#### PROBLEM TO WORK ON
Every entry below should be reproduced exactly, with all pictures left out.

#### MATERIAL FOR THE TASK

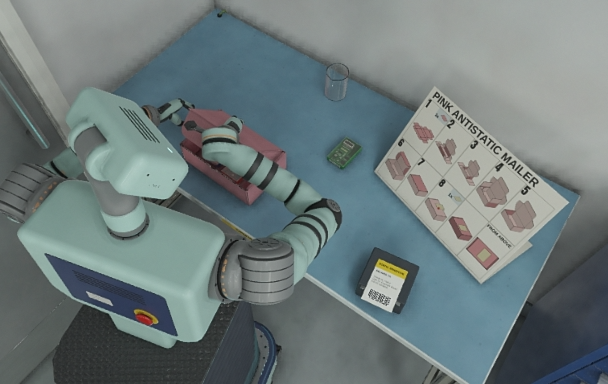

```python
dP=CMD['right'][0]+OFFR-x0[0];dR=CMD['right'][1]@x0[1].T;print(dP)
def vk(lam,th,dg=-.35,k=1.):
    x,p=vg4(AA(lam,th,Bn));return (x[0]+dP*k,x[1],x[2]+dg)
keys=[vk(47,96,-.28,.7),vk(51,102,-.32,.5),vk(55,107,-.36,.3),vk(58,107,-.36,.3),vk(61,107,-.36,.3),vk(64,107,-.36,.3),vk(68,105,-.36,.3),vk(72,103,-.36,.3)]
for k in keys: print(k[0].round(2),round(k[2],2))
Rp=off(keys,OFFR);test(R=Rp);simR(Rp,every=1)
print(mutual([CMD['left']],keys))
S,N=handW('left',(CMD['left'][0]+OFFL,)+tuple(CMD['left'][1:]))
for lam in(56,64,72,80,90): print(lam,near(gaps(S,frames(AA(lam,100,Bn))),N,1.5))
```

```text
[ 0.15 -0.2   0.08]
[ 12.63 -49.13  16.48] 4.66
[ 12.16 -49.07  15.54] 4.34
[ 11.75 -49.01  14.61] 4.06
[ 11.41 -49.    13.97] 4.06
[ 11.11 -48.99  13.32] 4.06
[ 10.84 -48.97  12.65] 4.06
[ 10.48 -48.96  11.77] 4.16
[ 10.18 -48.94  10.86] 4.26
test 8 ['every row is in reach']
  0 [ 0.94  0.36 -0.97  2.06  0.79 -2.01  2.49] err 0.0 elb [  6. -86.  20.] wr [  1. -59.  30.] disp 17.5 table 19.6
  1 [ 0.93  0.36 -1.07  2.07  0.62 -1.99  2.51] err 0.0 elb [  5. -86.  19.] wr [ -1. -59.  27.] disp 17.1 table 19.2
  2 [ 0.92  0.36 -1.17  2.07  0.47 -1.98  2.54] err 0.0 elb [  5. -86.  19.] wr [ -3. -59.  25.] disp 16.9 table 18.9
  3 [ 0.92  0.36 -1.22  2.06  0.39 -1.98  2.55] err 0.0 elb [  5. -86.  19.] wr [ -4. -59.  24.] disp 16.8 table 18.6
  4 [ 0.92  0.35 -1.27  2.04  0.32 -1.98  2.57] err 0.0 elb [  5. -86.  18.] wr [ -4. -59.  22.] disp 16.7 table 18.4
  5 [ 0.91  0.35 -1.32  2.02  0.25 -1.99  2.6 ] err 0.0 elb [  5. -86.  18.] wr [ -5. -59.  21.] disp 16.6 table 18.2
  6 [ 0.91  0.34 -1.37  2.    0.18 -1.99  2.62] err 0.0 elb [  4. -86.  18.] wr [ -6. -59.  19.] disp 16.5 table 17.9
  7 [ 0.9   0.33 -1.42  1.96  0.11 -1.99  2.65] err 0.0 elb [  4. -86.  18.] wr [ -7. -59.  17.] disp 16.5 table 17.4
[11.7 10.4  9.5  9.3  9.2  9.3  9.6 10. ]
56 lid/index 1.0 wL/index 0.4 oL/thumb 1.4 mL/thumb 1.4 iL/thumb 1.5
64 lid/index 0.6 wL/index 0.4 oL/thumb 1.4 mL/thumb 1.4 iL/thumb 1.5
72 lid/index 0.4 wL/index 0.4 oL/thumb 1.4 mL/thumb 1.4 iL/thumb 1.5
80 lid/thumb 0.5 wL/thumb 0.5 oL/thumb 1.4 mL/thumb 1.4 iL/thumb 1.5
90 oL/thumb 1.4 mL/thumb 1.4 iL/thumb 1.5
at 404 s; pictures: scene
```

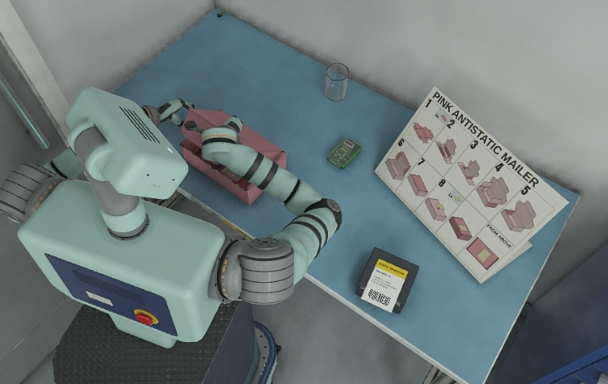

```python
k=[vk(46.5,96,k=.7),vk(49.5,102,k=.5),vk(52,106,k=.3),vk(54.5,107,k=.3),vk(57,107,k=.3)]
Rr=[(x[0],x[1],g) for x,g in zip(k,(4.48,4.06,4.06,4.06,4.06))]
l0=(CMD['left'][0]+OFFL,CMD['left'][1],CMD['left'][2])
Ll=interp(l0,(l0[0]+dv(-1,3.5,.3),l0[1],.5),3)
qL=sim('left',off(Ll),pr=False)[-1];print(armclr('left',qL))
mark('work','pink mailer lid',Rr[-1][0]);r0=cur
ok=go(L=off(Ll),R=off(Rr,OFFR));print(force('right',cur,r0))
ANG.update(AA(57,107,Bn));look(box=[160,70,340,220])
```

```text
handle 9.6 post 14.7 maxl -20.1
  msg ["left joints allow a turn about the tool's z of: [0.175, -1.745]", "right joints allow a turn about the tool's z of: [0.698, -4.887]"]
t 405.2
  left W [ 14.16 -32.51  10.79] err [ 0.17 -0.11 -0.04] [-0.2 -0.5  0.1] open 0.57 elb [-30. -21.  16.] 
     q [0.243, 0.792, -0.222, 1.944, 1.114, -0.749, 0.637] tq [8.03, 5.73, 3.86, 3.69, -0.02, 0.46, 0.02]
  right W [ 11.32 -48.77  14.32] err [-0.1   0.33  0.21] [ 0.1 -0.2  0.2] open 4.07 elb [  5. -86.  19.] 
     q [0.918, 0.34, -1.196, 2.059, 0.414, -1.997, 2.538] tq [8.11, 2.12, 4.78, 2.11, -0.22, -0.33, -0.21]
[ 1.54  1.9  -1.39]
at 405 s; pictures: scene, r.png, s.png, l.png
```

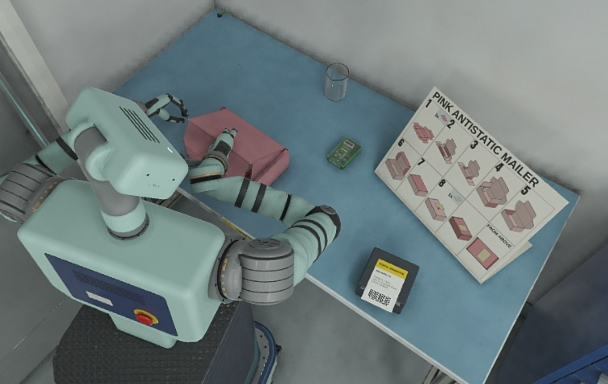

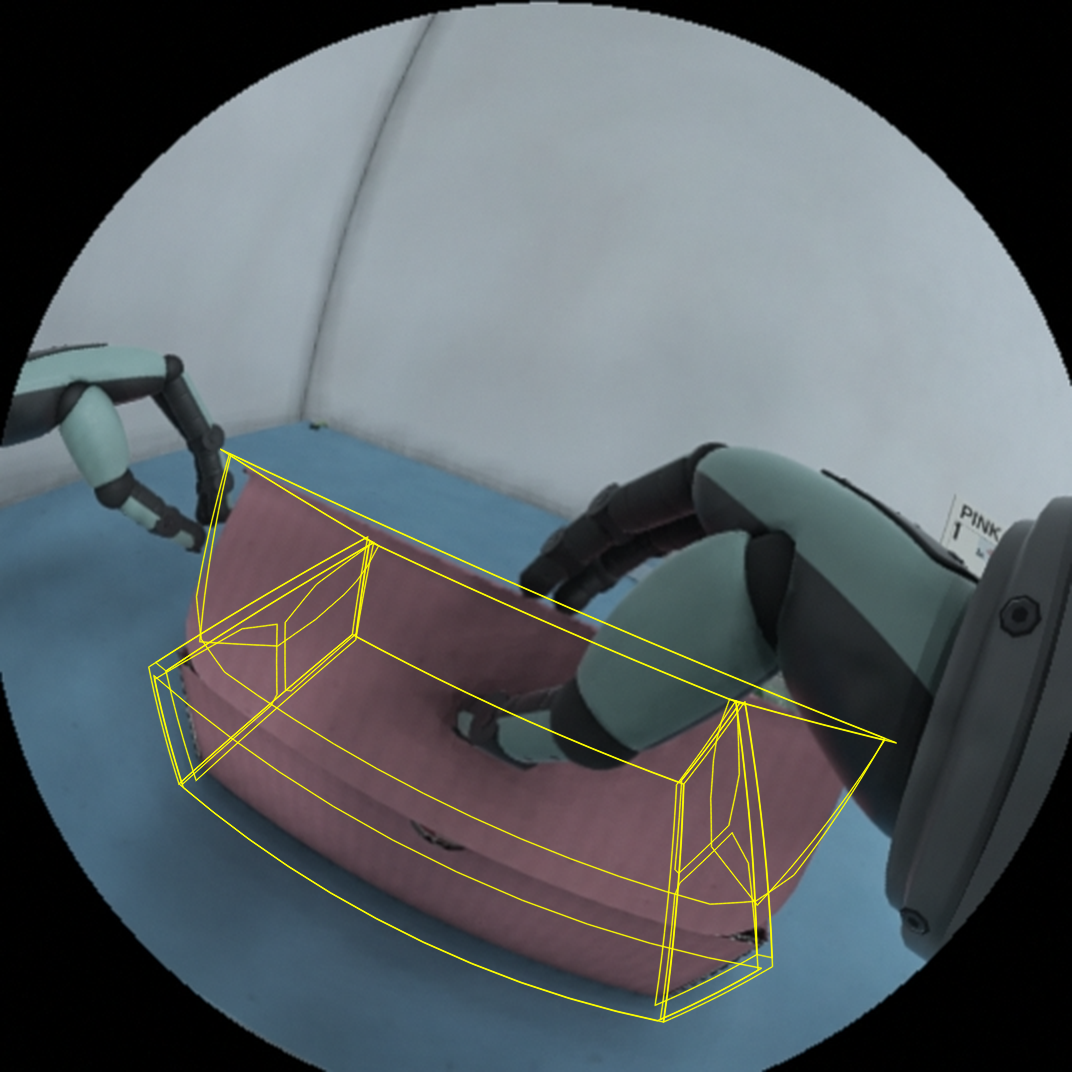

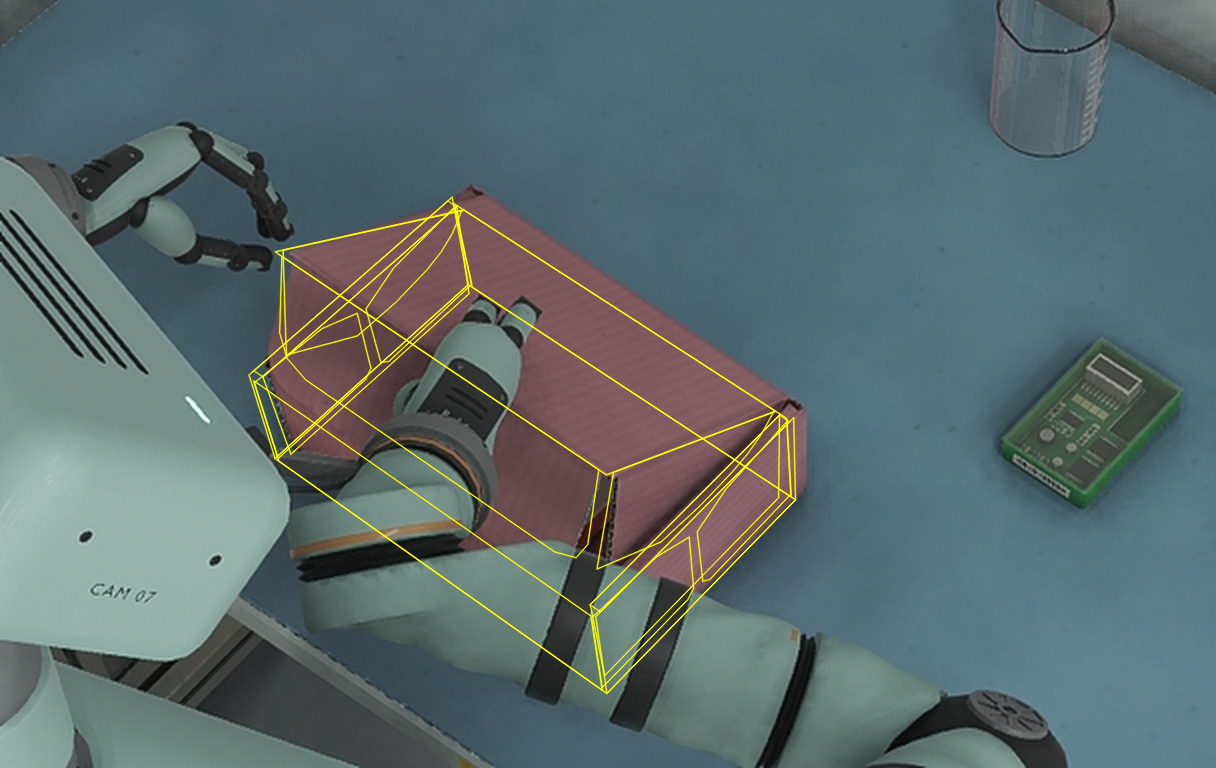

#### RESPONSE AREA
```python
dP=CMD['right'][0]+OFFR-x0[0];dR=CMD['right'][1]@x0[1].T;print(dP)
def vk(lam,th,dg=-.35,k=1.):
    x,p=vg4(AA(lam,th,Bn));return (x[0]+dP*k,x[1],x[2]+dg)
keys=[vk(47,96,-.28,.7),vk(51,102,-.32,.5),vk(55,107,-.36,.3),vk(58,107,-.36,.3),vk(61,107,-.36,.3),vk(64,107,-.36,.3),vk(68,105,-.36,.3),vk(72,103,-.36,.3)]
for k in keys: print(k[0].round(2),round(k[2],2))
Rp=off(keys,OFFR);test(R=Rp);simR(Rp,every=1)
print(mutual([CMD['left']],keys))
S,N=handW('left',(CMD['left'][0]+OFFL,)+tuple(CMD['left'][1:]))
for lam in(56,64,72,80,90): print(lam,near(gaps(S,frames(AA(lam,100,Bn))),N,1.5))
```

```text
[ 0.15 -0.2   0.08]
[ 12.63 -49.13  16.48] 4.66
[ 12.16 -49.07  15.54] 4.34
[ 11.75 -49.01  14.61] 4.06
[ 11.41 -49.    13.97] 4.06
[ 11.11 -48.99  13.32] 4.06
[ 10.84 -48.97  12.65] 4.06
[ 10.48 -48.96  11.77] 4.16
[ 10.18 -48.94  10.86] 4.26
test 8 ['every row is in reach']
  0 [ 0.94  0.36 -0.97  2.06  0.79 -2.01  2.49] err 0.0 elb [  6. -86.  20.] wr [  1. -59.  30.] disp 17.5 table 19.6
  1 [ 0.93  0.36 -1.07  2.07  0.62 -1.99  2.51] err 0.0 elb [  5. -86.  19.] wr [ -1. -59.  27.] disp 17.1 table 19.2
  2 [ 0.92  0.36 -1.17  2.07  0.47 -1.98  2.54] err 0.0 elb [  5. -86.  19.] wr [ -3. -59.  25.] disp 16.9 table 18.9
  3 [ 0.92  0.36 -1.22  2.06  0.39 -1.98  2.55] err 0.0 elb [  5. -86.  19.] wr [ -4. -59.  24.] disp 16.8 table 18.6
  4 [ 0.92  0.35 -1.27  2.04  0.32 -1.98  2.57] err 0.0 elb [  5. -86.  18.] wr [ -4. -59.  22.] disp 16.7 table 18.4
  5 [ 0.91  0.35 -1.32  2.02  0.25 -1.99  2.6 ] err 0.0 elb [  5. -86.  18.] wr [ -5. -59.  21.] disp 16.6 table 18.2
  6 [ 0.91  0.34 -1.37  2.    0.18 -1.99  2.62] err 0.0 elb [  4. -86.  18.] wr [ -6. -59.  19.] disp 16.5 table 17.9
  7 [ 0.9   0.33 -1.42  1.96  0.11 -1.99  2.65] err 0.0 elb [  4. -86.  18.] wr [ -7. -59.  17.] disp 16.5 table 17.4
[11.7 10.4  9.5  9.3  9.2  9.3  9.6 10. ]
56 lid/index 1.0 wL/index 0.4 oL/thumb 1.4 mL/thumb 1.4 iL/thumb 1.5
64 lid/index 0.6 wL/index 0.4 oL/thumb 1.4 mL/thumb 1.4 iL/thumb 1.5
72 lid/index 0.4 wL/index 0.4 oL/thumb 1.4 mL/thumb 1.4 iL/thumb 1.5
80 lid/thumb 0.5 wL/thumb 0.5 oL/thumb 1.4 mL/thumb 1.4 iL/thumb 1.5
90 oL/thumb 1.4 mL/thumb 1.4 iL/thumb 1.5
at 404 s; pictures: scene
```


```python
k=[vk(46.5,96,k=.7),vk(49.5,102,k=.5),vk(52,106,k=.3),vk(54.5,107,k=.3),vk(57,107,k=.3)]
Rr=[(x[0],x[1],g) for x,g in zip(k,(4.48,4.06,4.06,4.06,4.06))]
l0=(CMD['left'][0]+OFFL,CMD['left'][1],CMD['left'][2])
Ll=interp(l0,(l0[0]+dv(-1,3.5,.3),l0[1],.5),3)
qL=sim('left',off(Ll),pr=False)[-1];print(armclr('left',qL))
mark('work','pink mailer lid',Rr[-1][0]);r0=cur
ok=go(L=off(Ll),R=off(Rr,OFFR));print(force('right',cur,r0))
ANG.update(AA(57,107,Bn));look(box=[160,70,340,220])
```

```text
handle 9.6 post 14.7 maxl -20.1
  msg ["left joints allow a turn about the tool's z of: [0.175, -1.745]", "right joints allow a turn about the tool's z of: [0.698, -4.887]"]
t 405.2
  left W [ 14.16 -32.51  10.79] err [ 0.17 -0.11 -0.04] [-0.2 -0.5  0.1] open 0.57 elb [-30. -21.  16.] 
     q [0.243, 0.792, -0.222, 1.944, 1.114, -0.749, 0.637] tq [8.03, 5.73, 3.86, 3.69, -0.02, 0.46, 0.02]
  right W [ 11.32 -48.77  14.32] err [-0.1   0.33  0.21] [ 0.1 -0.2  0.2] open 4.07 elb [  5. -86.  19.] 
     q [0.918, 0.34, -1.196, 2.059, 0.414, -1.997, 2.538] tq [8.11, 2.12, 4.78, 2.11, -0.22, -0.33, -0.21]
[ 1.54  1.9  -1.39]
at 405 s; pictures: scene, r.png, s.png, l.png
```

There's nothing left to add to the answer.